Every few years, the Chief Steward of Pakistan holds it’s very popular Senate Derby, which is the only one in the world, where all the contestants are up for open bidding before the race and can be bought by the highest bidder.

The Contestants are fussed and brushed by their owners and trainers, for all those who reach the finishing line are declared winners and are guaranteed green pastures and a life of comfort and luxury.

The winners also enjoy other mercs and perks, like air-conditioned stables and displaying the word, ‘Senator’ on the stable doors, swanky horse trailers with padded walls and all the juicy carrots and hay they can eat. They also get an opportunity to have their pictures taken with the President and the Stewards of the Race Club.

Years back, holding a Derby in the Land of the Pak and the Pure had been banned, but when the Chief Steward was replaced, everything changed and now it is business as usual and the horse trading, the bumping, doping and fixing are in full swing and the bookies are having a field day.

At one time, The Derby was a prestigious event, but even then, there was horse-trading and open bidding for the contestants, but it was like shopping at Macys, you got quality at a bargain price. But now the quality of the participants is like shopping at Walmart, you get a bargain, but the quality is questionable.

As the dates for the race are unpredictable, the entry fee, the prize money and the stakes are very high, but the investment is worth it. Fillies, mares and even mules from the most prestigious stables and stud farms in the country keenly contest the Derby, including some from the stables of our saints and sinners.

As such, this year the entry fee for The Derby had shot up, as the track had become dangerous and tricky. However, the fixing, betting, horse-trading and manipulation to enter the race was full of “vigor and zeal”.
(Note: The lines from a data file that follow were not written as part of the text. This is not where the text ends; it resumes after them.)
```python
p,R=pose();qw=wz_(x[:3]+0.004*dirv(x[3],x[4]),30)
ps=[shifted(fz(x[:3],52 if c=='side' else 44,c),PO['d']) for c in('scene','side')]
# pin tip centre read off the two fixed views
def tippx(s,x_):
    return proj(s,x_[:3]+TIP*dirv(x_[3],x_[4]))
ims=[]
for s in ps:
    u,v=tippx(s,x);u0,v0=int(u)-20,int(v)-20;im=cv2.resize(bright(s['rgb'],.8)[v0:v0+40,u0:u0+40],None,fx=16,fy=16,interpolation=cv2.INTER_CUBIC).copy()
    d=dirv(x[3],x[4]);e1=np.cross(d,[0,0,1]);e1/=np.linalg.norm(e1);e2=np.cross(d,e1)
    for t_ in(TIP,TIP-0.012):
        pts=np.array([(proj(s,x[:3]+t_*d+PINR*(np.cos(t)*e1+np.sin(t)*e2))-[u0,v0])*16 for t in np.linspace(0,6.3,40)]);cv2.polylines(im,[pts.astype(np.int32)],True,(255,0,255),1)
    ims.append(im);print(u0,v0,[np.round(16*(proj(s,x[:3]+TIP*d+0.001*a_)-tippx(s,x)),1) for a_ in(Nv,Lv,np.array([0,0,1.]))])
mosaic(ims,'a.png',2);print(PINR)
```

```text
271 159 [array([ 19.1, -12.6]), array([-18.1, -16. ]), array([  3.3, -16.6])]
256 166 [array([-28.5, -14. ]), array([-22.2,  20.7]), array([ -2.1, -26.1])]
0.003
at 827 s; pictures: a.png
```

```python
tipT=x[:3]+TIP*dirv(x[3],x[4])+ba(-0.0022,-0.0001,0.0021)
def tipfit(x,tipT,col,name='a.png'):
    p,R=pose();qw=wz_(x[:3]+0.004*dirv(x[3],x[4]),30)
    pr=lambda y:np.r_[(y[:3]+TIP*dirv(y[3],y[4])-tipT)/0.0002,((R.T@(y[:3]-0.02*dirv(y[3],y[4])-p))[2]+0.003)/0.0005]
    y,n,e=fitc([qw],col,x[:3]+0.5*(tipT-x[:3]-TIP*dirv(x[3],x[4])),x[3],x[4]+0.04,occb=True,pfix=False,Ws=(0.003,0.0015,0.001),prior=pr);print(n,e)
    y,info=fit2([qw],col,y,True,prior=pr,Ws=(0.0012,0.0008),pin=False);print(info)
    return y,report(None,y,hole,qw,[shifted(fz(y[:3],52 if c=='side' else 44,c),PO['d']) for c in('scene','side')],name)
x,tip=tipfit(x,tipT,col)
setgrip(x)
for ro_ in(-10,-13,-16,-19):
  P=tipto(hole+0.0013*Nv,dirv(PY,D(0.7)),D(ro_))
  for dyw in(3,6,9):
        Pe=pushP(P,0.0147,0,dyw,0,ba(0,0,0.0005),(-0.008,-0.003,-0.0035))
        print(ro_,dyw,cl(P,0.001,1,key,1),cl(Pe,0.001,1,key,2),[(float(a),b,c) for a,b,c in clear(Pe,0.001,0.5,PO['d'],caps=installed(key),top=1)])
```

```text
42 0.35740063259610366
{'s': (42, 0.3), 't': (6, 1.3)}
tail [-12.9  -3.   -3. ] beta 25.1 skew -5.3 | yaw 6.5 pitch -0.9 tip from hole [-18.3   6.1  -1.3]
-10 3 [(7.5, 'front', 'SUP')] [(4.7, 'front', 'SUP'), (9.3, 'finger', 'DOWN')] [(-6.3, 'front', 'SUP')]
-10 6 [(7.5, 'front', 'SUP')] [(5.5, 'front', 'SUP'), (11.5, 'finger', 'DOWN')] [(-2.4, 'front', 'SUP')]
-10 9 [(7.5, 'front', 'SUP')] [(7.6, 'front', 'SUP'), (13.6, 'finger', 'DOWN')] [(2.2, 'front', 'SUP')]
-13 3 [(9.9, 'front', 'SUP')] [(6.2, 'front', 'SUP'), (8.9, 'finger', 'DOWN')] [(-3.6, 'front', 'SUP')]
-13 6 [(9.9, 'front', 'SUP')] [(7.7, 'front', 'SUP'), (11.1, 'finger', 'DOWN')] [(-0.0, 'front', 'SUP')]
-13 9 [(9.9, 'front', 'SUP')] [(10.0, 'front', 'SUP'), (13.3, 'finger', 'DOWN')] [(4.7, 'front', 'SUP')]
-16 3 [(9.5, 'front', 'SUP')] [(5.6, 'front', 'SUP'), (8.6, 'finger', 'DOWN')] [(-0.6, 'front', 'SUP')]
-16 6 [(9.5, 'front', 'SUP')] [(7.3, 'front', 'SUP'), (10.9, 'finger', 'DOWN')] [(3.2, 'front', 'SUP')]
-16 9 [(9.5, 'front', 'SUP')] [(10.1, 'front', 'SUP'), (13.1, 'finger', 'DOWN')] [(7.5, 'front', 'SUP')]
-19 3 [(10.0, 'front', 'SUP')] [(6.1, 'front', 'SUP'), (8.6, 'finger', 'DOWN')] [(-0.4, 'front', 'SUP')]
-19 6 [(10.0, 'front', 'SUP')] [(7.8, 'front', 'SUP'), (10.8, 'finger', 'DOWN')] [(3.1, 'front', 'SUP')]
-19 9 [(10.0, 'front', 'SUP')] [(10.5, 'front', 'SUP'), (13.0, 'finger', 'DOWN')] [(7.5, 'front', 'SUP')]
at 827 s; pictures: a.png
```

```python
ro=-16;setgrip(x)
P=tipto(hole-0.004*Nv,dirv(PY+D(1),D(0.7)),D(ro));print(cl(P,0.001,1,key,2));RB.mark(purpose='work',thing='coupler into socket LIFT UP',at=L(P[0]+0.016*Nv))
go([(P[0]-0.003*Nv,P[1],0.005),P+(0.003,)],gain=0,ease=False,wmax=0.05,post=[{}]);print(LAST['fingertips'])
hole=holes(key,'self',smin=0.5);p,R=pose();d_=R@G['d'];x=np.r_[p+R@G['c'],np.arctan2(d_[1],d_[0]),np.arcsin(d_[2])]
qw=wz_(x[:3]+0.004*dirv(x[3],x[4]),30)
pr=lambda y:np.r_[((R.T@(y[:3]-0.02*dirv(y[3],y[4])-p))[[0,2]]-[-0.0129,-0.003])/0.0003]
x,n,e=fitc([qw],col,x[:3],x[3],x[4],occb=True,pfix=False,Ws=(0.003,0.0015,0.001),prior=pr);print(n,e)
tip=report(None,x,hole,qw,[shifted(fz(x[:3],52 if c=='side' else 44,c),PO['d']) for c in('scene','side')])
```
The criteria for participating in The Senate Derby, besides the high entry fee, which goes into millions of rupees, are very strict, but quite different from the other International races.

For this race, form, pedigree, merit, previous track-record, etc., are not important. The only criteria are, for the contestants to be from well-established stables and stud farms of the country and should be well heeled and have nimble hooves.

They must have strong arms for slapping and punching their opponents, a good record for changing tracks and in and out running, be good at bumping their opponents off the course and have the stamina to handle the grueling, difficult and tricky track.

They must be tough and thick-skinned, be able to jump the high hurdles, manipulate the many dangerous twists and turns and the hoops and loops of the course and be able to run with the hares and hunt with the hounds.

The hundred odd contestants were hand picked by the Stewards, so as to ensure that the punters enjoyed the race and got their money’s worth.

As the stakes were high, there were always fears of race fixing and doping the contestants by filling their troughs with rich food and a night out with the fillies. Therefore, extraordinary precautions were taken before the race and the contestants were taken into “protective custody” to prevent “fixing”.

This year’s Derby proved to be the toughest and the most expensive so far, as some of the Stewards were from the 5th Cavalry and were good judges of horses.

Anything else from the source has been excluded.